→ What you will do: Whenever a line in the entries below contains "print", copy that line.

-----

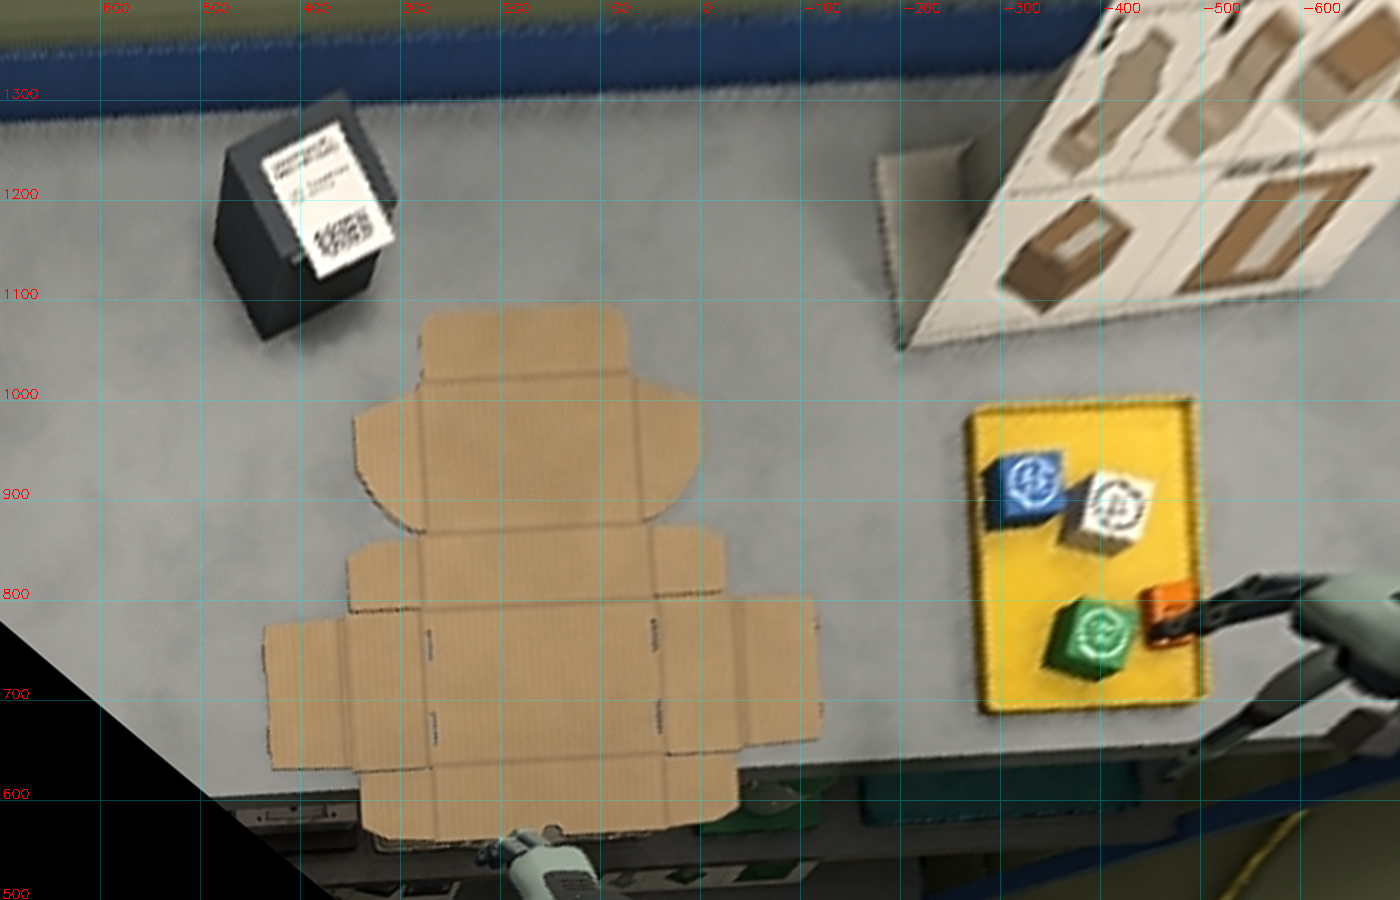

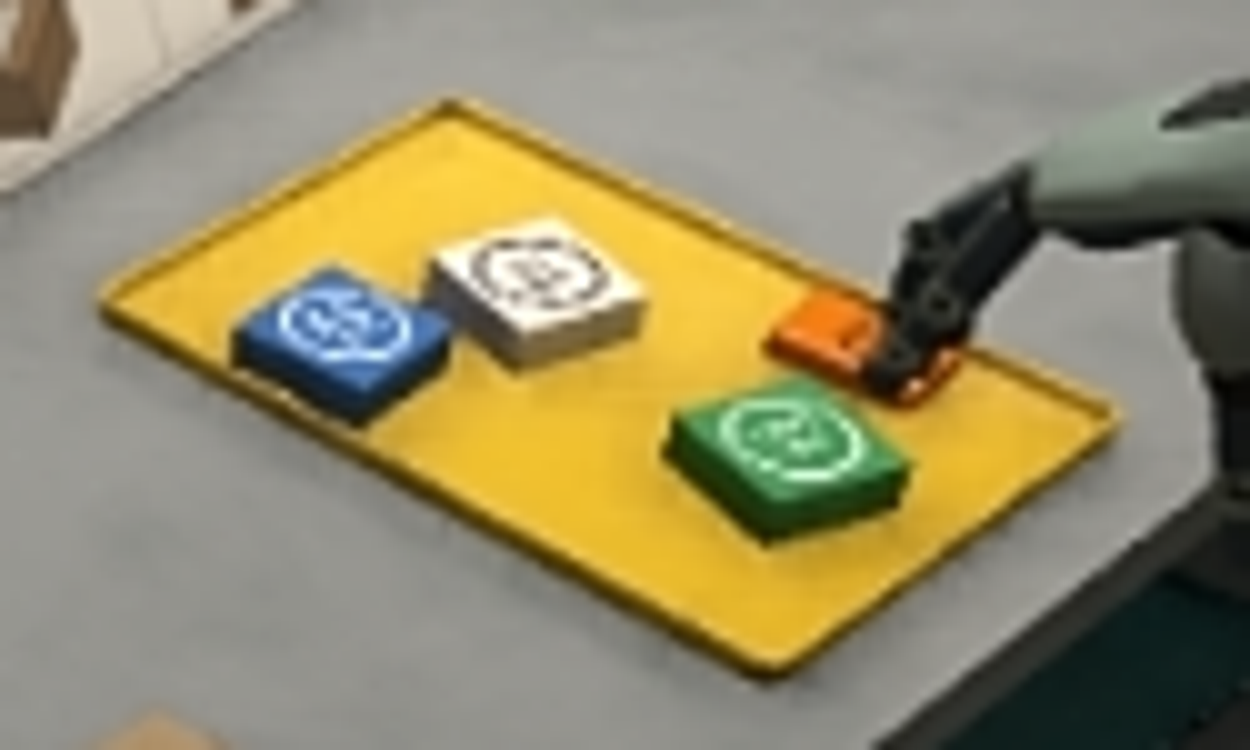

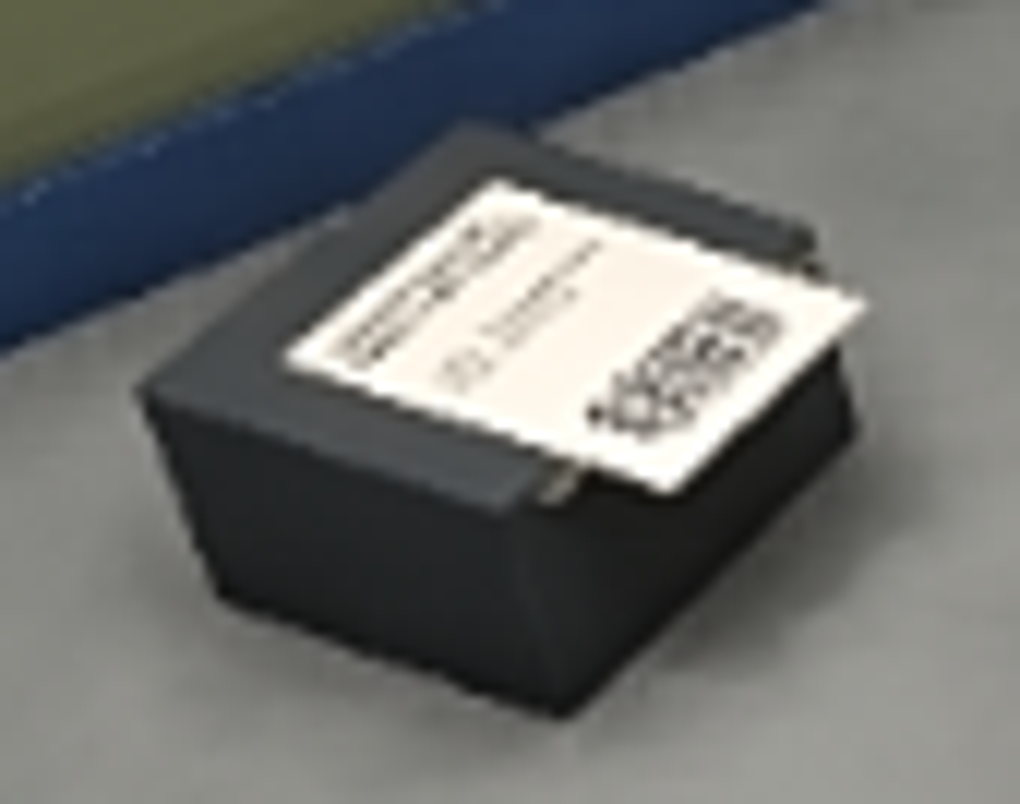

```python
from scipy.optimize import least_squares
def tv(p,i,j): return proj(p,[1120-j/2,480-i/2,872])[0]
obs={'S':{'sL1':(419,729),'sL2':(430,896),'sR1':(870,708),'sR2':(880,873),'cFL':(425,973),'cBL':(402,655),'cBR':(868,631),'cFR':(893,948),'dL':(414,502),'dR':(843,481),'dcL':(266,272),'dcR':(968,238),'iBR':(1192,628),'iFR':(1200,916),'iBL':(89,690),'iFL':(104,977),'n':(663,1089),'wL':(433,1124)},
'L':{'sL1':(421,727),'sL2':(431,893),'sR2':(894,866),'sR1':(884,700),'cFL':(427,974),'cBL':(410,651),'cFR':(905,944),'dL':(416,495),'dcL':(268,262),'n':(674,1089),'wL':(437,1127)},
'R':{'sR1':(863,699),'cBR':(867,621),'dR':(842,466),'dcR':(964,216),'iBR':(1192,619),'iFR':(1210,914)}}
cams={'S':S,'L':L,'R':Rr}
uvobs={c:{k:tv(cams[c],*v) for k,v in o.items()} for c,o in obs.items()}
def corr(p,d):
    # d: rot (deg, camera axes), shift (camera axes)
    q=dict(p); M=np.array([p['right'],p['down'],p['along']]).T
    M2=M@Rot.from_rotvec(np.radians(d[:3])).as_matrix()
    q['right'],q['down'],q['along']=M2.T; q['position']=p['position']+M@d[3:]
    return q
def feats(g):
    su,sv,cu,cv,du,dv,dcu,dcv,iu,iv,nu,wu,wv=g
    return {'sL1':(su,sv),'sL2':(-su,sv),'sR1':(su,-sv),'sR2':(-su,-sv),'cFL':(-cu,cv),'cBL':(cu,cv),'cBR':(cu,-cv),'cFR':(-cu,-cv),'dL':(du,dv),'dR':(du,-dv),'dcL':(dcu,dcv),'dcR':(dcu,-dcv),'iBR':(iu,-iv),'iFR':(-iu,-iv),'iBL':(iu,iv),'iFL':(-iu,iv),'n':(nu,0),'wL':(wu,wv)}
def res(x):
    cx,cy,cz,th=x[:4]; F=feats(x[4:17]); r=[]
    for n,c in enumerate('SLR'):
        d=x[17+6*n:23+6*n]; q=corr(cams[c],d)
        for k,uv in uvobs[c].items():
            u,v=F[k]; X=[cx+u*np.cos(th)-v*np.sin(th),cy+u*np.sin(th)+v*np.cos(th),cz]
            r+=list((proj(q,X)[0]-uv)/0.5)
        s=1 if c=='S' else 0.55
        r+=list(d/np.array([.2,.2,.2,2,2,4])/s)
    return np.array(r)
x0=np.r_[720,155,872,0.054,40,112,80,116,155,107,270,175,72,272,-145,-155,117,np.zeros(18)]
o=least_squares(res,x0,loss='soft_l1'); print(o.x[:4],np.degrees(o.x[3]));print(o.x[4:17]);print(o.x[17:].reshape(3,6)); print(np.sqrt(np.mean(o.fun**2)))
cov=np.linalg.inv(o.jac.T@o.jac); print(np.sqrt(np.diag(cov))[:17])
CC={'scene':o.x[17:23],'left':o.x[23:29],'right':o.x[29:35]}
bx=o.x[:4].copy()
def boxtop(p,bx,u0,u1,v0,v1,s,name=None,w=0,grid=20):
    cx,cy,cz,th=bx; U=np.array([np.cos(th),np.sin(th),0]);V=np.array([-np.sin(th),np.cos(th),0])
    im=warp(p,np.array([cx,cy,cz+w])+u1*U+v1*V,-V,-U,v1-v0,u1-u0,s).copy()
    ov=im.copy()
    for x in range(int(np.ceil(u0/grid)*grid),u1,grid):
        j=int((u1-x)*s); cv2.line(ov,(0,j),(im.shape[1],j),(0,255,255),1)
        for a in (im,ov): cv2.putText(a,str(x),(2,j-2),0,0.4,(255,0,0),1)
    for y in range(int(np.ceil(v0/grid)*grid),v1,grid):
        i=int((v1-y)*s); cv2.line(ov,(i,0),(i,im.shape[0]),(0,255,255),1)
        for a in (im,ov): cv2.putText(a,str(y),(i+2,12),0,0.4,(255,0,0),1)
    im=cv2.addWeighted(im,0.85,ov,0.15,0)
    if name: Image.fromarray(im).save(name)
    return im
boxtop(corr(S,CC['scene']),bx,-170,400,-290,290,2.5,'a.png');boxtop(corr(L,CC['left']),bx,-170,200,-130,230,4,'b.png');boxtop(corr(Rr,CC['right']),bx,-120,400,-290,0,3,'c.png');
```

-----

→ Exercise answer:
o=least_squares(res,x0,loss='soft_l1'); print(o.x[:4],np.degrees(o.x[3]));print(o.x[4:17]);print(o.x[17:].reshape(3,6)); print(np.sqrt(np.mean(o.fun**2)))
cov=np.linalg.inv(o.jac.T@o.jac); print(np.sqrt(np.diag(cov))[:17])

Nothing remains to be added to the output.